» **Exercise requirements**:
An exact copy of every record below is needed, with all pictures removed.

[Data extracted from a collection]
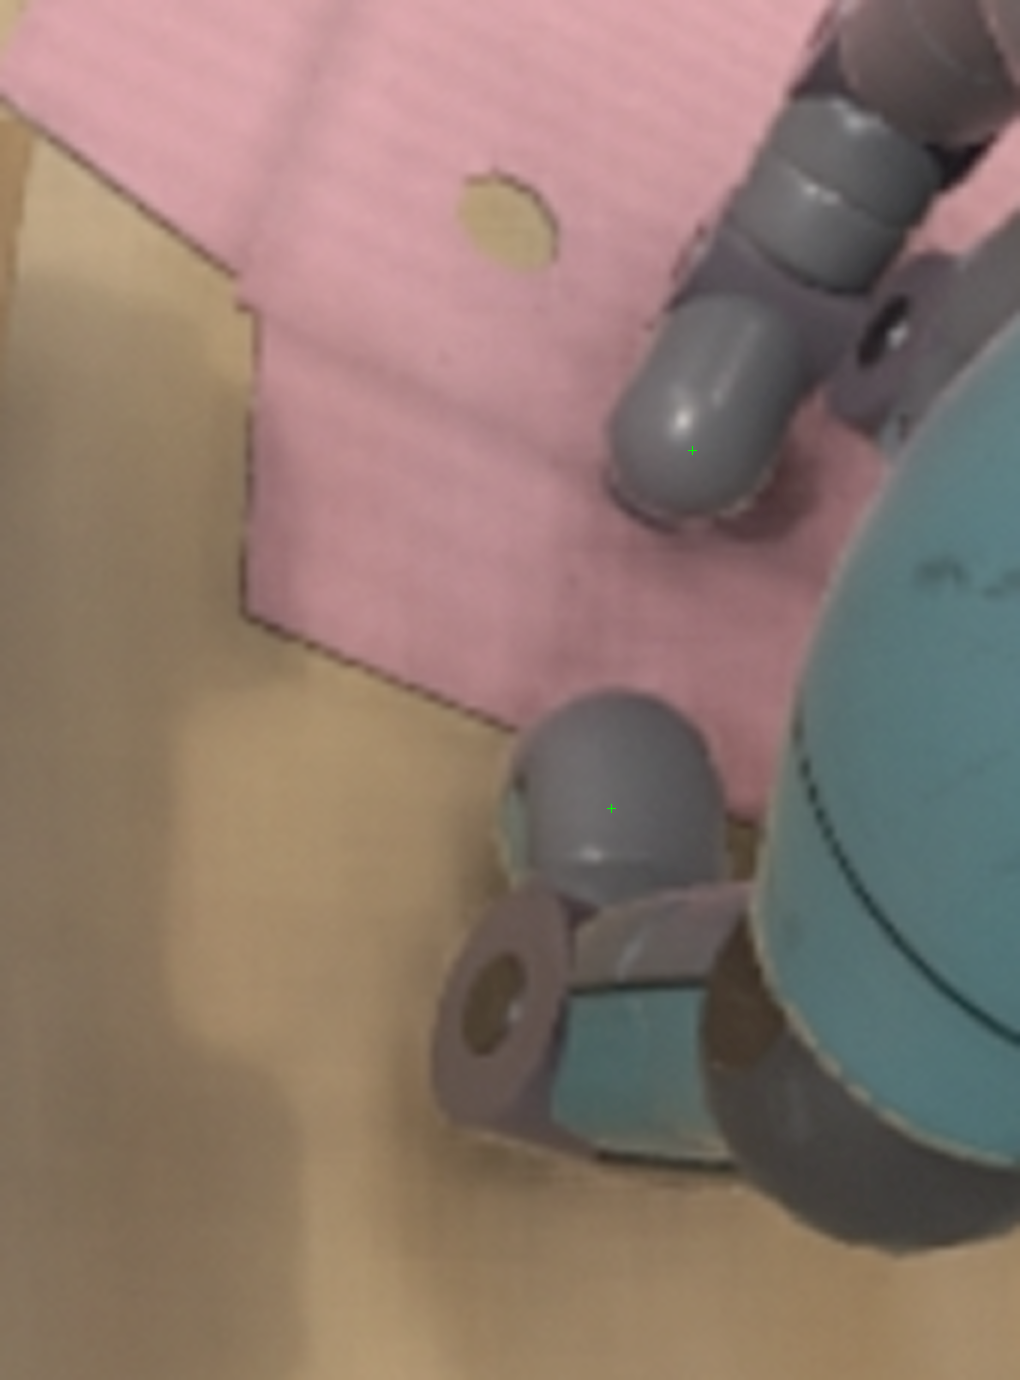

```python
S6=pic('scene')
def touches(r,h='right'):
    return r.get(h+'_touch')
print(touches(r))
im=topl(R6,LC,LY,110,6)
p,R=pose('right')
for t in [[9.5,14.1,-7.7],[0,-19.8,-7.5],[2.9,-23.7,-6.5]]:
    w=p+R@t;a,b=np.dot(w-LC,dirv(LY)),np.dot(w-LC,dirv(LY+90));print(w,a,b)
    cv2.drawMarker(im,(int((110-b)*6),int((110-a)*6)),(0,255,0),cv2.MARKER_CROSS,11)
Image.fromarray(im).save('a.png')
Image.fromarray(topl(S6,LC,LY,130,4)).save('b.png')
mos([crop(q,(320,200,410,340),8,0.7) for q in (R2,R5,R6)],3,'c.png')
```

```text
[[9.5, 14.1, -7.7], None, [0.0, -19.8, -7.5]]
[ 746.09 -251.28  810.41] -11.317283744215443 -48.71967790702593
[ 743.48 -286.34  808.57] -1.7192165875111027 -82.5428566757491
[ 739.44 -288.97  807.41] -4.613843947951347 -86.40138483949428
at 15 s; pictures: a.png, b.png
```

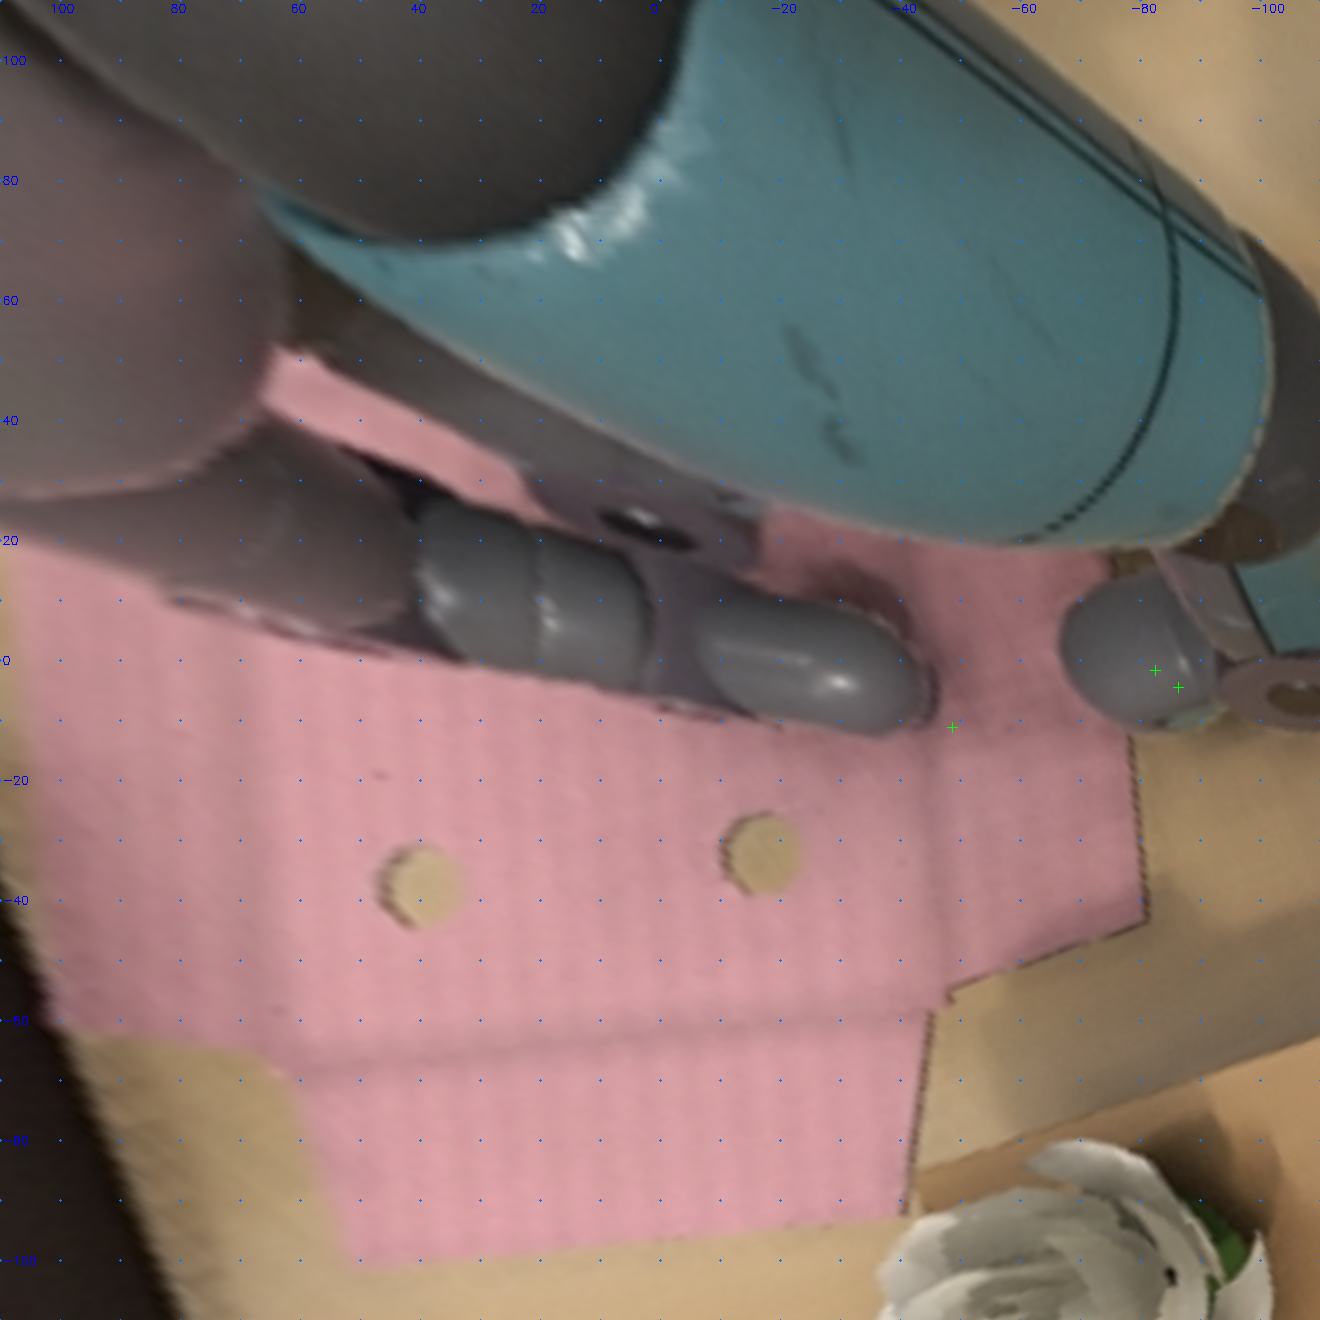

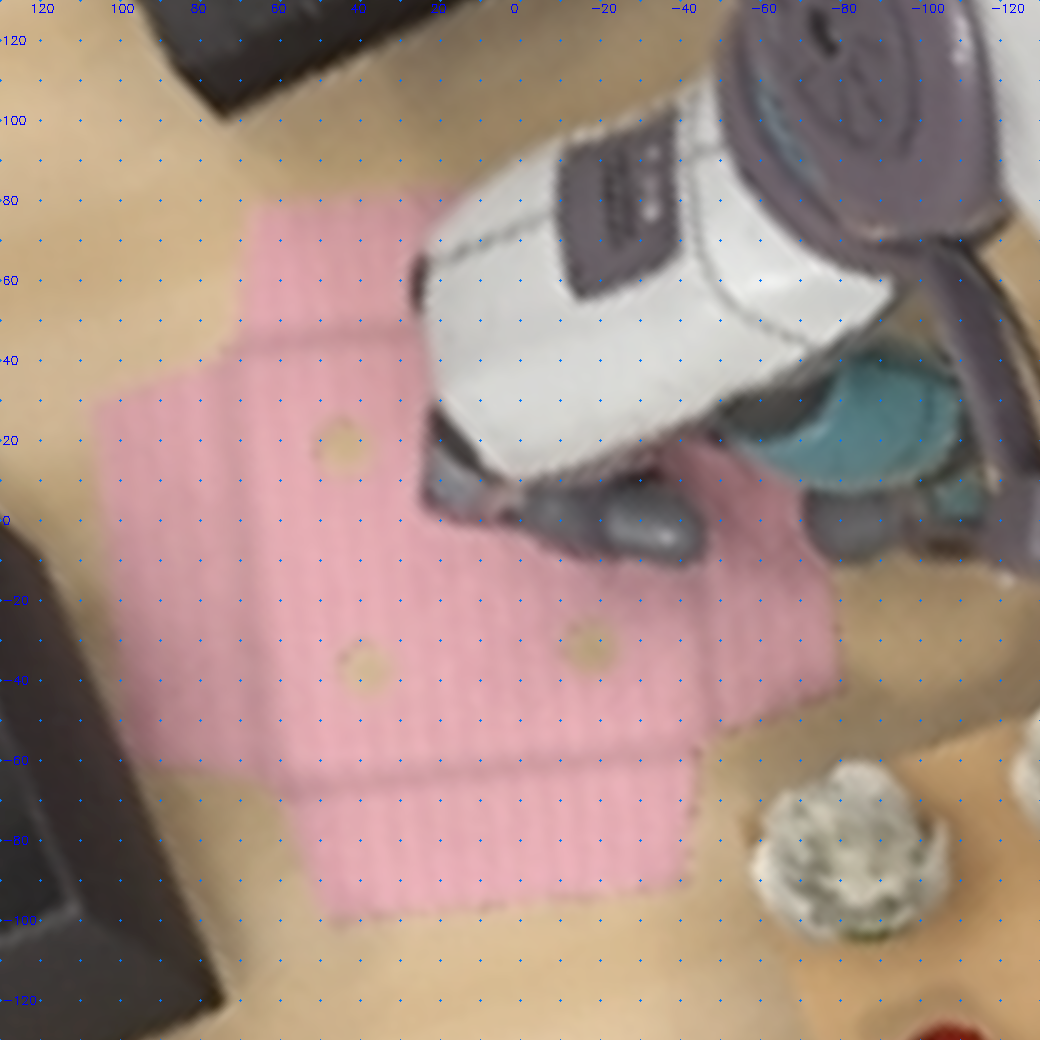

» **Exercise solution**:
```python
S6=pic('scene')
def touches(r,h='right'):
    return r.get(h+'_touch')
print(touches(r))
im=topl(R6,LC,LY,110,6)
p,R=pose('right')
for t in [[9.5,14.1,-7.7],[0,-19.8,-7.5],[2.9,-23.7,-6.5]]:
    w=p+R@t;a,b=np.dot(w-LC,dirv(LY)),np.dot(w-LC,dirv(LY+90));print(w,a,b)
    cv2.drawMarker(im,(int((110-b)*6),int((110-a)*6)),(0,255,0),cv2.MARKER_CROSS,11)
Image.fromarray(im).save('a.png')
Image.fromarray(topl(S6,LC,LY,130,4)).save('b.png')
mos([crop(q,(320,200,410,340),8,0.7) for q in (R2,R5,R6)],3,'c.png')
```

```text
[[9.5, 14.1, -7.7], None, [0.0, -19.8, -7.5]]
[ 746.09 -251.28  810.41] -11.317283744215443 -48.71967790702593
[ 743.48 -286.34  808.57] -1.7192165875111027 -82.5428566757491
[ 739.44 -288.97  807.41] -4.613843947951347 -86.40138483949428
at 15 s; pictures: a.png, b.png
```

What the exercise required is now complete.